Оказалось, там есть все, чего он мог желать: аббатство стояло на тихой улочке и само было трогательно-уютно; архитектор, строивший его, не ввел никаких новшеств и соблазнов: возвел здание в готическом стиле без всяких фантазий собственной фабрики.
В плане оно было крестообразное, но одна ветвь креста, за недостатком места, оказалась едва обозначена, а другая, вытянутая, стала особым помещением, отделенным от клироса железной решеткой с изображением Святых Даров и двух совершающих почитание коленопреклоненных ангелов с лиловыми крыльями, лежащими на розовых спинах. Кроме этих двух статуй, решительно преступных по исполнению, все скрывалось полумраком и, по меньшей мере, не слишком отталкивало глаз. В капелле было темно, и каждый раз в часы службы туда входила, подобно тени, молодая причетница, высокая, бледная, немного сутулая; и каждый раз, проходя мимо алтаря, она преклоняла одно колено и низко склоняла голову.

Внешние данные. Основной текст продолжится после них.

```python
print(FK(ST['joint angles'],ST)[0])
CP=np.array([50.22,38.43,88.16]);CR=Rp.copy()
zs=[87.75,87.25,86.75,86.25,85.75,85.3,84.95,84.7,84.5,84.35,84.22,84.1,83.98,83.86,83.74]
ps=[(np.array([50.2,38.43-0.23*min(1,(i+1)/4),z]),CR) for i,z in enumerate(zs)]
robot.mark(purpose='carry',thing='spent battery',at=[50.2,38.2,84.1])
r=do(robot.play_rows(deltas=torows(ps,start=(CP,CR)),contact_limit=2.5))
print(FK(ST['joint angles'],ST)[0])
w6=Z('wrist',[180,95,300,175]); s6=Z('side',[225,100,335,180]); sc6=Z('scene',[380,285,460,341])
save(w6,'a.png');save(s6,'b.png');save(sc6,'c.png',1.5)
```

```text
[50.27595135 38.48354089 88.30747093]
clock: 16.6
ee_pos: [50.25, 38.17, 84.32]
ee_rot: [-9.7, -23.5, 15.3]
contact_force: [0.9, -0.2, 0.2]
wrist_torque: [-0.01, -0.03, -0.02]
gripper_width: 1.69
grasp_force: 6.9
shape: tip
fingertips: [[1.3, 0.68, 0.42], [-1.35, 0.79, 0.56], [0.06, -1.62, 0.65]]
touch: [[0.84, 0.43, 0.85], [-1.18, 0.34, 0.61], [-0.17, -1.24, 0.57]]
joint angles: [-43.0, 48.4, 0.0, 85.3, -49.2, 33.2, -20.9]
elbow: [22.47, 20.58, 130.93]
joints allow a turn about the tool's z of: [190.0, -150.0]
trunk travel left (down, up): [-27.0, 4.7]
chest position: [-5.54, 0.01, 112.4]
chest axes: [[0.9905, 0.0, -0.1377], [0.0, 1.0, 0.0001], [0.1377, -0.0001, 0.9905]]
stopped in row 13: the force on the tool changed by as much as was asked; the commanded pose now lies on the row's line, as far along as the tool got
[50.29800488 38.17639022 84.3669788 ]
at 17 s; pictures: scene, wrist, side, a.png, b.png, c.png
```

Странная, почти нечеловеческая фигура беззвучно передвигалась по каменным плитам, опустив голову, надвинув плат до самых бровей; когда, повернувшись к вам спиной, она перед аналоем зажигала свечи, поднимая руки и взмахивая широкими рукавами, то была, казалось, готова вспорхнуть, как летучая мышь. Однажды Дюрталь разглядел ее прелестные болезненные черты, окуренные дымом веки, устало-голубые глаза, а под черной рясой с кожаным поясом и маленьким позолоченным изображением Даров под апостольником, у самого сердца, вообразил тело, истонченное молитвами.